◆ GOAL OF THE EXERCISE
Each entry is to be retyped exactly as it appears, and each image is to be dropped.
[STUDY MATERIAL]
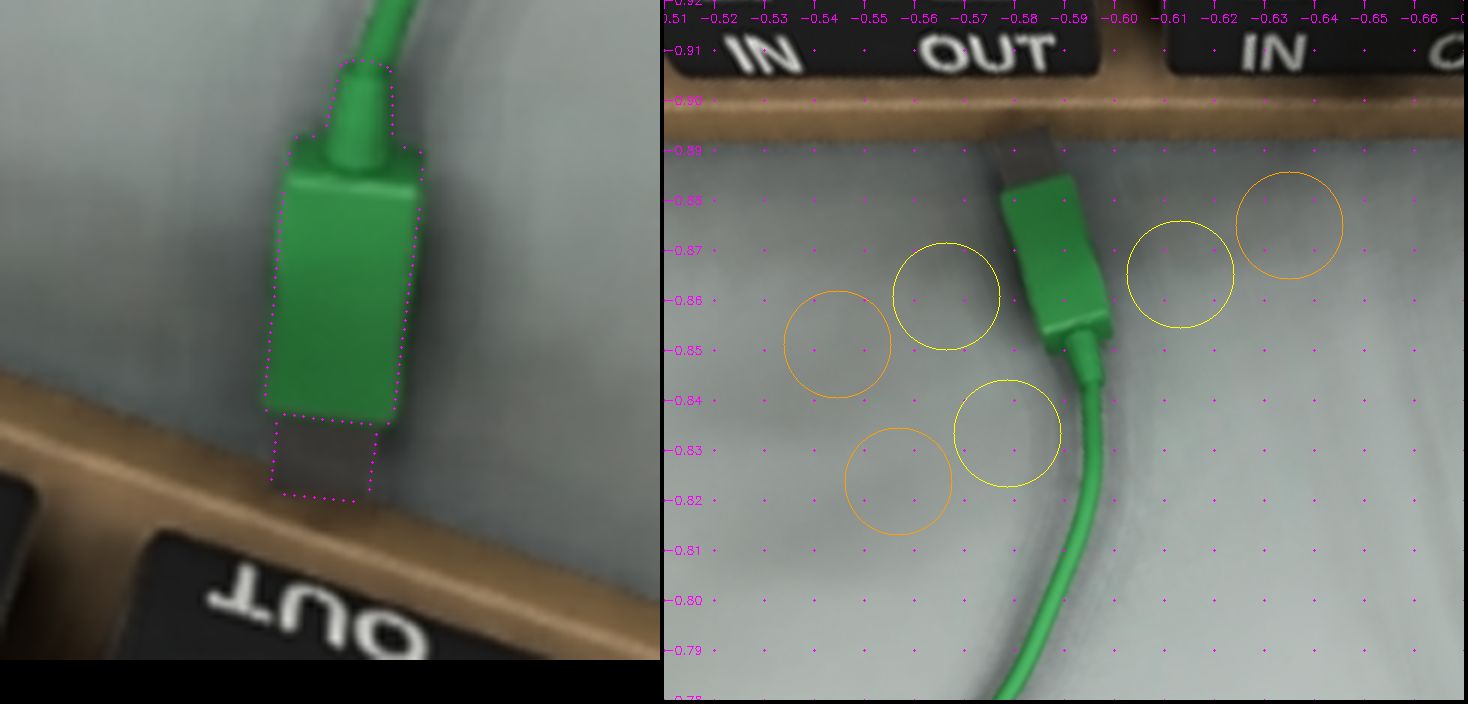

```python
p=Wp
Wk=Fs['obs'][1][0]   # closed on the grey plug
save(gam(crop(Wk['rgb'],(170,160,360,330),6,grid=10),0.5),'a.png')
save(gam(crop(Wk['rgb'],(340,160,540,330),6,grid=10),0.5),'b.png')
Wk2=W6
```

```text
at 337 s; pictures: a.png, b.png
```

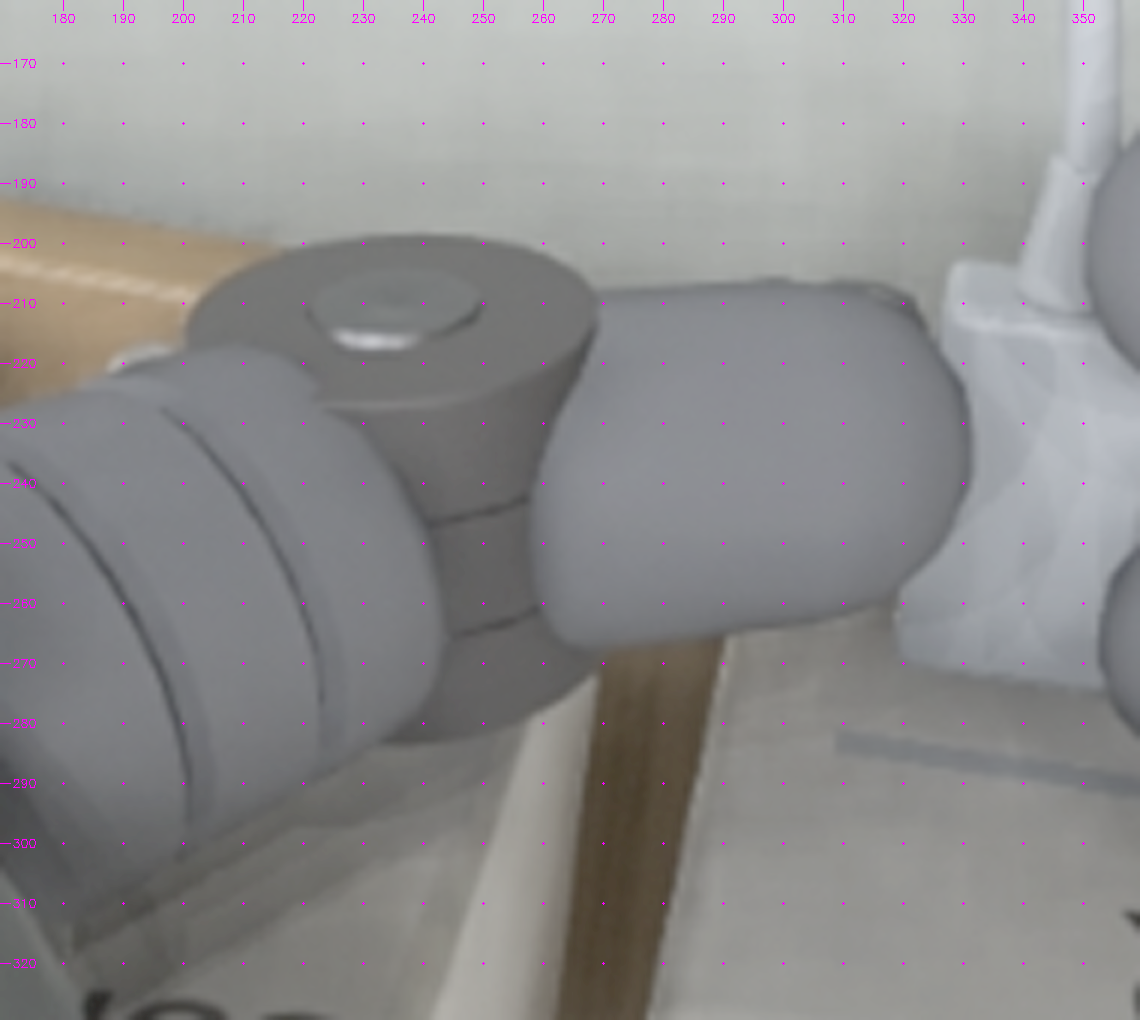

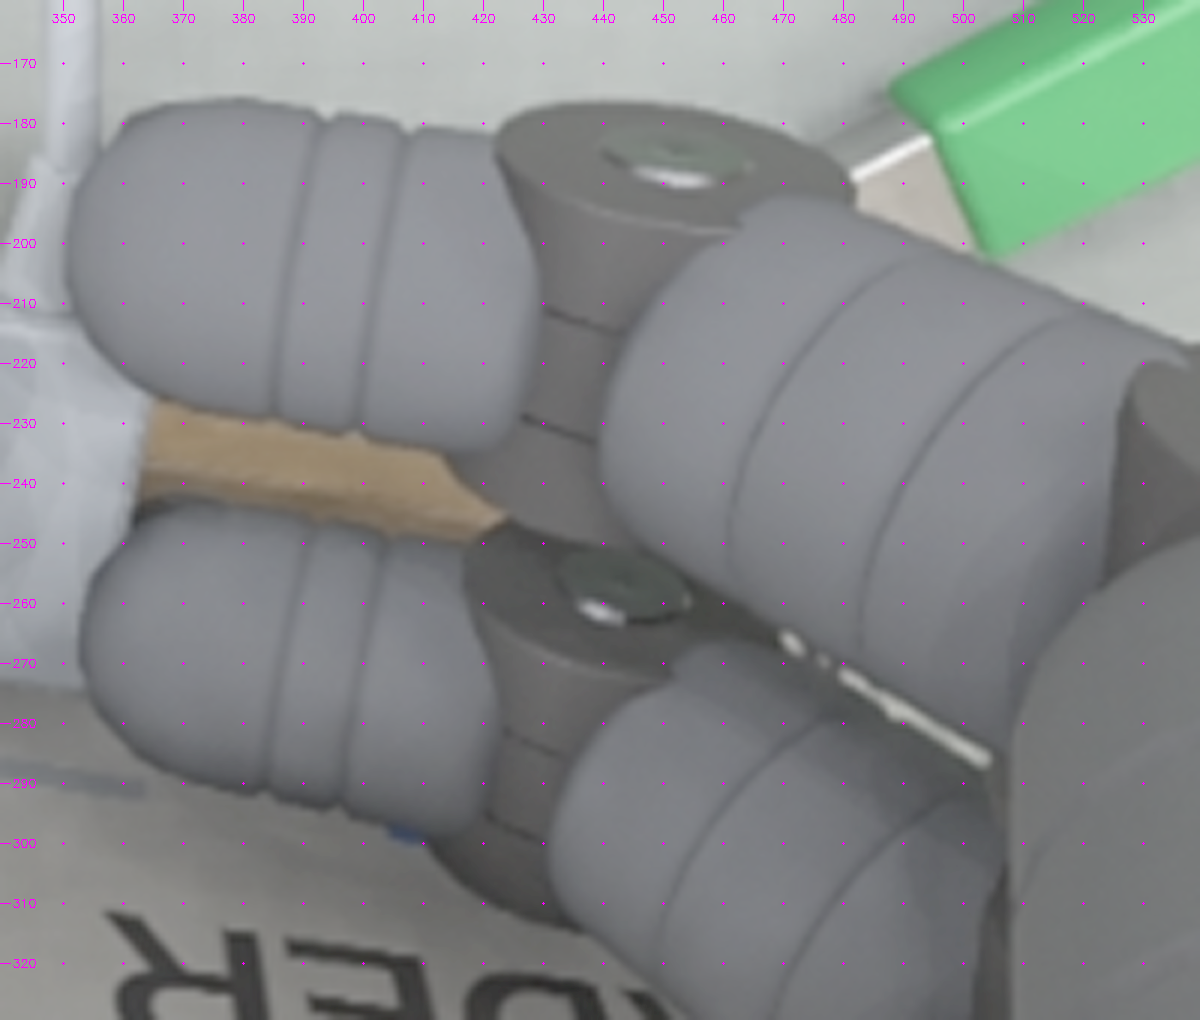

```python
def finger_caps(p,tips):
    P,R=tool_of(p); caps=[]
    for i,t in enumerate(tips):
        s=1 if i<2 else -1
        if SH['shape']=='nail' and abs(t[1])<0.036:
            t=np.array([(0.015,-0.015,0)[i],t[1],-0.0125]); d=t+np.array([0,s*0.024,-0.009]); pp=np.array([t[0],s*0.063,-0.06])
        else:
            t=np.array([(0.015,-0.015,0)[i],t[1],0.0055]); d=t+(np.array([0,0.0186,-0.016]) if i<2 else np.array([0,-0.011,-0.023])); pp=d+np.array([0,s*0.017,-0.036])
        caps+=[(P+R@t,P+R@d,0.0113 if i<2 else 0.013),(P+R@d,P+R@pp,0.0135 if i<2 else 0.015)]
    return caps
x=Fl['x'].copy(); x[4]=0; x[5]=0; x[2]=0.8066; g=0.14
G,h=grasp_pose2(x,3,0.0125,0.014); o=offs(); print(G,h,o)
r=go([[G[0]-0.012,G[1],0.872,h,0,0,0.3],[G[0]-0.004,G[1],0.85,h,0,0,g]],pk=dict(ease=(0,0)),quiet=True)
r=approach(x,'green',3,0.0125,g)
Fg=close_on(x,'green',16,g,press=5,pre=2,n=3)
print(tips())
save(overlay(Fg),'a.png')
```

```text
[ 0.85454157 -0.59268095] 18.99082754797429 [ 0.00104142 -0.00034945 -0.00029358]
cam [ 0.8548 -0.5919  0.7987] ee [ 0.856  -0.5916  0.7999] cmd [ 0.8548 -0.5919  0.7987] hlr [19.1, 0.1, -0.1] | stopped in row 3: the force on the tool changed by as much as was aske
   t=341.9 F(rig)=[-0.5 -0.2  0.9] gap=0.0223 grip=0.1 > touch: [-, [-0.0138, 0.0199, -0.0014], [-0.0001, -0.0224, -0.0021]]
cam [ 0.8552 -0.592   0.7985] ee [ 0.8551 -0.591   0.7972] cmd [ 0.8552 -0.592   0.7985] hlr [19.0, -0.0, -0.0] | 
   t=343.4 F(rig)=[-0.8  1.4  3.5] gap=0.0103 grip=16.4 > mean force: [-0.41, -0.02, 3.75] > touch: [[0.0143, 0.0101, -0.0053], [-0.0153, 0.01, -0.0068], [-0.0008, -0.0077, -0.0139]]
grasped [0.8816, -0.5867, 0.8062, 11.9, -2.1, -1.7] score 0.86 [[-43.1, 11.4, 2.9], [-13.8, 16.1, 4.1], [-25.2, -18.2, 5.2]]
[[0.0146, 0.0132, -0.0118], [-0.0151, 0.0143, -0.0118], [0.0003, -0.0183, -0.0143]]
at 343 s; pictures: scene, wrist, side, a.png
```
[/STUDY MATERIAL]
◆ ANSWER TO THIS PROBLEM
```python
p=Wp
Wk=Fs['obs'][1][0]   # closed on the grey plug
save(gam(crop(Wk['rgb'],(170,160,360,330),6,grid=10),0.5),'a.png')
save(gam(crop(Wk['rgb'],(340,160,540,330),6,grid=10),0.5),'b.png')
Wk2=W6
```

```text
at 337 s; pictures: a.png, b.png
```



```python
def finger_caps(p,tips):
    P,R=tool_of(p); caps=[]
    for i,t in enumerate(tips):
        s=1 if i<2 else -1
        if SH['shape']=='nail' and abs(t[1])<0.036:
            t=np.array([(0.015,-0.015,0)[i],t[1],-0.0125]); d=t+np.array([0,s*0.024,-0.009]); pp=np.array([t[0],s*0.063,-0.06])
        else:
            t=np.array([(0.015,-0.015,0)[i],t[1],0.0055]); d=t+(np.array([0,0.0186,-0.016]) if i<2 else np.array([0,-0.011,-0.023])); pp=d+np.array([0,s*0.017,-0.036])
        caps+=[(P+R@t,P+R@d,0.0113 if i<2 else 0.013),(P+R@d,P+R@pp,0.0135 if i<2 else 0.015)]
    return caps
x=Fl['x'].copy(); x[4]=0; x[5]=0; x[2]=0.8066; g=0.14
G,h=grasp_pose2(x,3,0.0125,0.014); o=offs(); print(G,h,o)
r=go([[G[0]-0.012,G[1],0.872,h,0,0,0.3],[G[0]-0.004,G[1],0.85,h,0,0,g]],pk=dict(ease=(0,0)),quiet=True)
r=approach(x,'green',3,0.0125,g)
Fg=close_on(x,'green',16,g,press=5,pre=2,n=3)
print(tips())
save(overlay(Fg),'a.png')
```

```text
[ 0.85454157 -0.59268095] 18.99082754797429 [ 0.00104142 -0.00034945 -0.00029358]
cam [ 0.8548 -0.5919  0.7987] ee [ 0.856  -0.5916  0.7999] cmd [ 0.8548 -0.5919  0.7987] hlr [19.1, 0.1, -0.1] | stopped in row 3: the force on the tool changed by as much as was aske
   t=341.9 F(rig)=[-0.5 -0.2  0.9] gap=0.0223 grip=0.1 > touch: [-, [-0.0138, 0.0199, -0.0014], [-0.0001, -0.0224, -0.0021]]
cam [ 0.8552 -0.592   0.7985] ee [ 0.8551 -0.591   0.7972] cmd [ 0.8552 -0.592   0.7985] hlr [19.0, -0.0, -0.0] | 
   t=343.4 F(rig)=[-0.8  1.4  3.5] gap=0.0103 grip=16.4 > mean force: [-0.41, -0.02, 3.75] > touch: [[0.0143, 0.0101, -0.0053], [-0.0153, 0.01, -0.0068], [-0.0008, -0.0077, -0.0139]]
grasped [0.8816, -0.5867, 0.8062, 11.9, -2.1, -1.7] score 0.86 [[-43.1, 11.4, 2.9], [-13.8, 16.1, 4.1], [-25.2, -18.2, 5.2]]
[[0.0146, 0.0132, -0.0118], [-0.0151, 0.0143, -0.0118], [0.0003, -0.0183, -0.0143]]
at 343 s; pictures: scene, wrist, side, a.png
```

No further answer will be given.